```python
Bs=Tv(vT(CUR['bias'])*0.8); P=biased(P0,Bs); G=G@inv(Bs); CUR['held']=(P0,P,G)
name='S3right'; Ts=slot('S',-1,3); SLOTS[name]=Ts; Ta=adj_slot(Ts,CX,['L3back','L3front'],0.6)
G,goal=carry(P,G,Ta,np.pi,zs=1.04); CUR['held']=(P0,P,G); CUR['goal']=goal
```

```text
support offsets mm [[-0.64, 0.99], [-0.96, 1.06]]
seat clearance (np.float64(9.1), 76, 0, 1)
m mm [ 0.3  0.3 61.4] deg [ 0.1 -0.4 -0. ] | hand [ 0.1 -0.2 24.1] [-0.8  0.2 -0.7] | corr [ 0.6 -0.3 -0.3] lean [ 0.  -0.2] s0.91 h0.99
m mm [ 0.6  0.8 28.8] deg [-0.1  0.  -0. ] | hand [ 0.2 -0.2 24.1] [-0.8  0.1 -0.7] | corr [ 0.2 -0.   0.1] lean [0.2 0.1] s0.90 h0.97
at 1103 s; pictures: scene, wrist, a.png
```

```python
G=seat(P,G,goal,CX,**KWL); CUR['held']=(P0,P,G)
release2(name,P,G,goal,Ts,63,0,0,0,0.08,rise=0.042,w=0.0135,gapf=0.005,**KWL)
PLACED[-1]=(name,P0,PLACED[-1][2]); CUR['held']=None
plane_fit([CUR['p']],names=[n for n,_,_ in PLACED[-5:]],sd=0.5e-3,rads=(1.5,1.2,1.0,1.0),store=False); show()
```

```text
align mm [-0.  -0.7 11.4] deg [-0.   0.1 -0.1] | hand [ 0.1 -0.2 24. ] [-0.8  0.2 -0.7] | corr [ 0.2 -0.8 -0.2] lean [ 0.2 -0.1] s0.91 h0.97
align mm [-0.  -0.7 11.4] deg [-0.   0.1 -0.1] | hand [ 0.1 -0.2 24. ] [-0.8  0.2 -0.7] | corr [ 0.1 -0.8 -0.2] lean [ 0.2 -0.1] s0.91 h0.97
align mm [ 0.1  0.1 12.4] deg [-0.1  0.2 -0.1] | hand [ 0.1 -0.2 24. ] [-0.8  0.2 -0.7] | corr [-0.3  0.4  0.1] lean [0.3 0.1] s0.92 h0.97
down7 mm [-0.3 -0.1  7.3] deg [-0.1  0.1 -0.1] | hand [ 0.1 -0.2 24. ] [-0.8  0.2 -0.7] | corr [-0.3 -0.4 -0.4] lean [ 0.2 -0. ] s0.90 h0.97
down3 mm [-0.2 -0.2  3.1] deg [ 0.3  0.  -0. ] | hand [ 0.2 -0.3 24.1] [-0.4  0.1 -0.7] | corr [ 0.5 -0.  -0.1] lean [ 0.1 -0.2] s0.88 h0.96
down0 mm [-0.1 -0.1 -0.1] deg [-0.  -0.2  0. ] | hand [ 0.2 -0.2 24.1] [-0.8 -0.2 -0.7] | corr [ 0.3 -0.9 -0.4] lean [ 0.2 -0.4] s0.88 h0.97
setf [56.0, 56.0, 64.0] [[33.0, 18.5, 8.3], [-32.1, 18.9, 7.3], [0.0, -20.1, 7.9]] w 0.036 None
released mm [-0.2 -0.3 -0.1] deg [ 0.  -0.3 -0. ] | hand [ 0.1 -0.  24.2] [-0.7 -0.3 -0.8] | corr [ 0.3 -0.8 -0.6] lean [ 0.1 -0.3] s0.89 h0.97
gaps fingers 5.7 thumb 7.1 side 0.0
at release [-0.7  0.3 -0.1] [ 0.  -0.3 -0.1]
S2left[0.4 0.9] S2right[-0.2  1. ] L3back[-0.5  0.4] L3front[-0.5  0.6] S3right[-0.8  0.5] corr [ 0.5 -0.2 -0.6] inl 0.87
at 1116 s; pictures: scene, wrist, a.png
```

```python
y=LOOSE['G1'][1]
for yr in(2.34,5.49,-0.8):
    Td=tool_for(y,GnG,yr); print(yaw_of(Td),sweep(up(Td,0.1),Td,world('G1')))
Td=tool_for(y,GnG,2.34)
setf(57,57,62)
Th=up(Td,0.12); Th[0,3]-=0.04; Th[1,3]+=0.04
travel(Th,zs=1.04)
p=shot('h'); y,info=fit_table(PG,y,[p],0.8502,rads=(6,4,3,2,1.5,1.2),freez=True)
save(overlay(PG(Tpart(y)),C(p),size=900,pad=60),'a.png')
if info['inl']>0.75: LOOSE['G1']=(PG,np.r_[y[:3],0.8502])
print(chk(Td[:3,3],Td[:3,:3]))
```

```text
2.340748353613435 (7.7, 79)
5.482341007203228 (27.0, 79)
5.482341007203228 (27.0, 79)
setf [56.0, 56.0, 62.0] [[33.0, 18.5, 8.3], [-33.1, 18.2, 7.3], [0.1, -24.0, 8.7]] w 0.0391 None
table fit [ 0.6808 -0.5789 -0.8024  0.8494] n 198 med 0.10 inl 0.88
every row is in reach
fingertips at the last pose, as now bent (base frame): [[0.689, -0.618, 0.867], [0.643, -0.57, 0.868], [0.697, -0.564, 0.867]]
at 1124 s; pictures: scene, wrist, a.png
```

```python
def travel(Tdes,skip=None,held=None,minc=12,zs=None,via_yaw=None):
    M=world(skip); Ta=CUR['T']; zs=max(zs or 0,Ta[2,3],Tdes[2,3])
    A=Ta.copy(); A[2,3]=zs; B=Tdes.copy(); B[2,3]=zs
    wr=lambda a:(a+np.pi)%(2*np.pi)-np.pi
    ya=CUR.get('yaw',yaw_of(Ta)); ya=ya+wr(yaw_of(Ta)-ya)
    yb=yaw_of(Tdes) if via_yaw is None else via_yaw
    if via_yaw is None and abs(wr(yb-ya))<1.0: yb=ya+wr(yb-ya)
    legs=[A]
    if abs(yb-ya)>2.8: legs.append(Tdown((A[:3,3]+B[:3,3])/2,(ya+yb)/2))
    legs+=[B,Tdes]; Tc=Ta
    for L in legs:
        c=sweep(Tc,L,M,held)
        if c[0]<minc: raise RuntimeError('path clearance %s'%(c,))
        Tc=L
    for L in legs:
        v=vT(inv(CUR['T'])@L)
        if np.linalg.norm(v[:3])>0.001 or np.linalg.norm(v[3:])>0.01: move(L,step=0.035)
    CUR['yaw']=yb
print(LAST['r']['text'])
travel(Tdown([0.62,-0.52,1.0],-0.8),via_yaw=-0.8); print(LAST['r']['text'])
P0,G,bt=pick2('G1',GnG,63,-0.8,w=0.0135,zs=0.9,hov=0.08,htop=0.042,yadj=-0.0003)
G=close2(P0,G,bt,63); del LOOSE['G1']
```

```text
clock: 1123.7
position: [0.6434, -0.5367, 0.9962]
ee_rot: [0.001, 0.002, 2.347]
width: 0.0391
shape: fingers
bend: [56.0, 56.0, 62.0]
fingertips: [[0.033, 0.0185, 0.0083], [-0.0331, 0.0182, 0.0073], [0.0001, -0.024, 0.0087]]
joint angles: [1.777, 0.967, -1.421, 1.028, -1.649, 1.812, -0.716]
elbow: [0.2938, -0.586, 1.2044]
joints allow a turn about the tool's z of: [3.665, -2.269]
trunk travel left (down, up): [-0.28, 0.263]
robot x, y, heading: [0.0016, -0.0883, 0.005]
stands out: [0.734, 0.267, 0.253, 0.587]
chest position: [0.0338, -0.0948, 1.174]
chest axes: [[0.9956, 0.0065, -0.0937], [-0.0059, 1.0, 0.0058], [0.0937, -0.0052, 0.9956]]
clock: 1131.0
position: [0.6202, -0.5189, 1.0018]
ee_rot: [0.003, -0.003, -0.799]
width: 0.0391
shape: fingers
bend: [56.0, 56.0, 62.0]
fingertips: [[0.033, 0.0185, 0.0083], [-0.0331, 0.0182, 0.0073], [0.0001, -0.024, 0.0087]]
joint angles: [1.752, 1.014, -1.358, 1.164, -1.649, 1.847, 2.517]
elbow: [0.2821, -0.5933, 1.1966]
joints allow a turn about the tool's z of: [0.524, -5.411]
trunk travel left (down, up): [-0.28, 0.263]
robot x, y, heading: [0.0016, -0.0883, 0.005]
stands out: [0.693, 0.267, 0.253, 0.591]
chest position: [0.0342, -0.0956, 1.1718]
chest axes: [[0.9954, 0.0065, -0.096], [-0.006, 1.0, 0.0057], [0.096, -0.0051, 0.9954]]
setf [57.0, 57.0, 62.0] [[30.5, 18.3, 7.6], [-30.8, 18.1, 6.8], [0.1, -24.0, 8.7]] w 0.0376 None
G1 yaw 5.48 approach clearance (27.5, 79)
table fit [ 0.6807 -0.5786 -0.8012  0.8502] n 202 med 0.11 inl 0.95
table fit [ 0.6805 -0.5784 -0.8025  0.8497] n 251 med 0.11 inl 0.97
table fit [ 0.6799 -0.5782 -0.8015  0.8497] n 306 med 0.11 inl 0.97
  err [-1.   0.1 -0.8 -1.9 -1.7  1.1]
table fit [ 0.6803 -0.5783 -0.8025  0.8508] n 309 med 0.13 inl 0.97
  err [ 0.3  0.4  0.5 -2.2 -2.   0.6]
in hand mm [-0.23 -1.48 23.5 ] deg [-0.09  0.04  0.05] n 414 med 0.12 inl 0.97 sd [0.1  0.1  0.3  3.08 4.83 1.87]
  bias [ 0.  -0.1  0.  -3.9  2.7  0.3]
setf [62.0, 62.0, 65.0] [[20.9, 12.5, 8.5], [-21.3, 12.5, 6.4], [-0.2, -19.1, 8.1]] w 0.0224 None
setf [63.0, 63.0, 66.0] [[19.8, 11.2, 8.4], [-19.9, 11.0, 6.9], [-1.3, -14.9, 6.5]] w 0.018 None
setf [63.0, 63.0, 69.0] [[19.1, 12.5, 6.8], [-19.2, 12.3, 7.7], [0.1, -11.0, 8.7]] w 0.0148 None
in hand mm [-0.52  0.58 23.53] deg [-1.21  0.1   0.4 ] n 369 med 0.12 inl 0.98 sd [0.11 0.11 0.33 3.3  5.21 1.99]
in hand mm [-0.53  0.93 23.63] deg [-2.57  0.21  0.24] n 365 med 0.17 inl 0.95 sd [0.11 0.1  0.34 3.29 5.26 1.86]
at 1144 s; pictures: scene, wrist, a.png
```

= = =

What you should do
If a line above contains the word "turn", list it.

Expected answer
joints allow a turn about the tool's z of: [3.665, -2.269]
joints allow a turn about the tool's z of: [0.524, -5.411]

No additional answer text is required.